The discriminant of this equation is
$\Rightarrow D = {b^2} - 4ac$
$\Rightarrow D = {\left( { - \sqrt {2g\left( {H - h} \right)} \left( {\dfrac{{Mx}}{m}} \right)} \right)^2} - 4h\left( { - \dfrac{1}{2}g{{\left( {\dfrac{{Mx}}{m}} \right)}^2}} \right)$
On solving, we get
$\Rightarrow D = 2g\left( {H - h} \right){\left( {\dfrac{{Mx}}{m}} \right)^2} + 2gh{\left( {\dfrac{{Mx}}{m}} \right)^2}$
On simplifying the above equation, we get
$\Rightarrow D = 2gH{\left( {\dfrac{{Mx}}{m}} \right)^2}$
From the quadratic formula, we have
$\Rightarrow U = \dfrac{{ - b \pm \sqrt D }}{{2a}}$ (7)

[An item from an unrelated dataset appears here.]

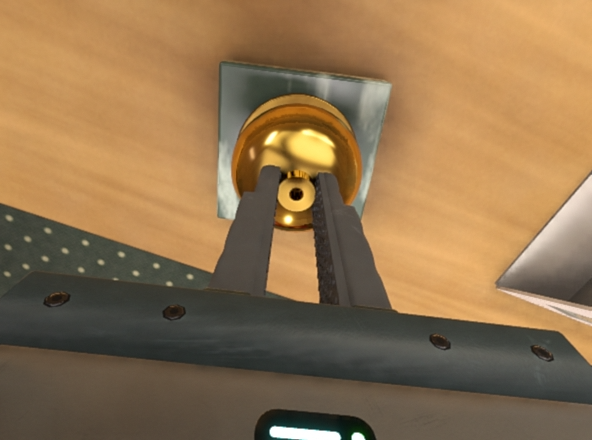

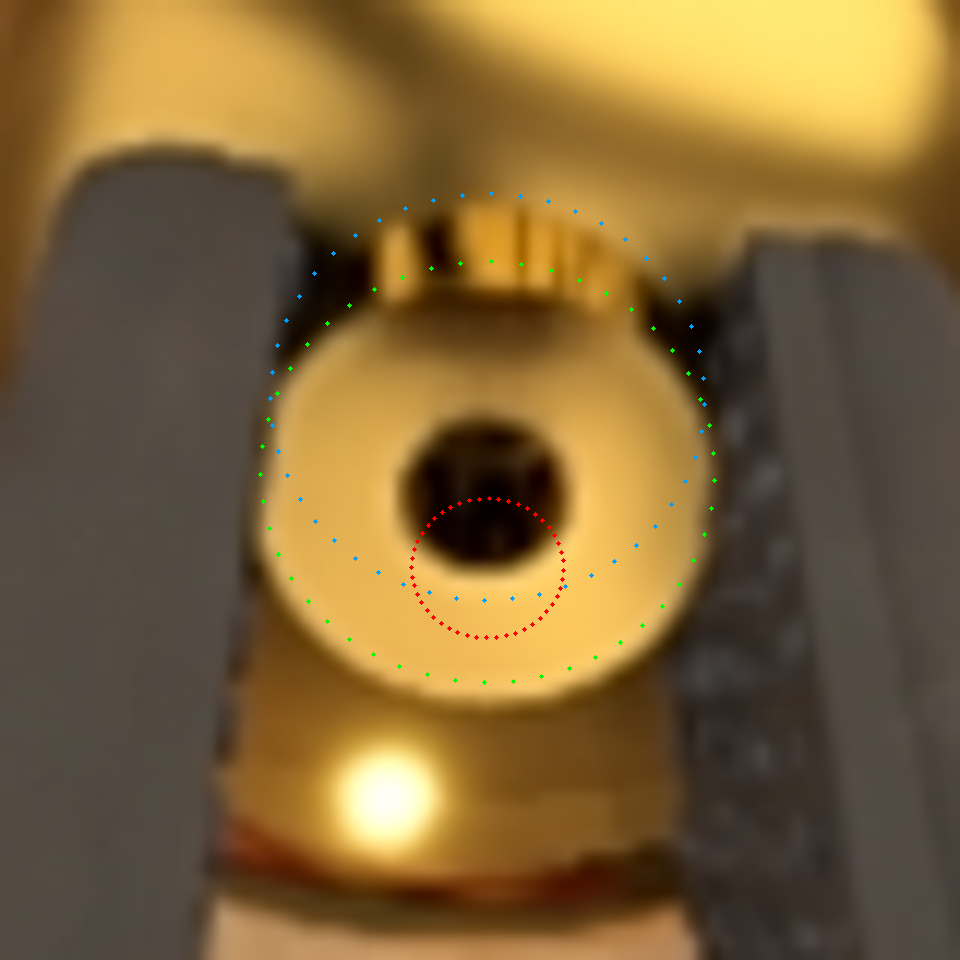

Putting the values of the coefficients and the discriminant from (6) and (7) we get
$\Rightarrow U = \dfrac{{ - \left[ { - \sqrt {2g\left( {H - h} \right)} \left( {\dfrac{{Mx}}{m}} \right)} \right] \pm \sqrt {2gH{{\left( {\dfrac{{Mx}}{m}} \right)}^2}} }}{{2h}}$
$\Rightarrow U = \dfrac{{\sqrt {2g\left( {H - h} \right)} \left( {\dfrac{{Mx}}{m}} \right) \pm \sqrt {2gH} \left( {\dfrac{{Mx}}{m}} \right)}}{{2h}}$
Ignoring the negative root we have
$\Rightarrow U = \dfrac{{\sqrt {2g\left( {H - h} \right)} \left( {\dfrac{{Mx}}{m}} \right) + \sqrt {2gH} \left( {\dfrac{{Mx}}{m}} \right)}}{{2h}}$
$\Rightarrow U = \dfrac{{Mx}}{m}\dfrac{{\sqrt {2g} }}{{2h}}\left( {\sqrt {\left( {H - h} \right)} + \sqrt H } \right)$
This is the minimum horizontal velocity of the bag.
Let the bag fall at a horizontal distance of $d$ from the line of fall, opposite to the pond.
Now, as there is no external force on the system in the horizontal direction, the horizontal displacement of the centre of mass of the system is equal to zero. So we have
$\Rightarrow \dfrac{{Mx - md}}{{M + m}} = 0$
$\Rightarrow Mx - md = 0$
So we get
$\Rightarrow md = Mx$
$\Rightarrow d = \dfrac{M}{m}x$
Hence the bag will land at a distance of $\dfrac{{Mx}}{m}$ from the line of fall opposite to the pond.

Note:
The displacement of the bag could also be found by considering the projectile motion of the bag. But that would involve a huge amount of calculation, and at the same time chances of committing mistakes are also more. So we should always prefer the method of the centre of mass.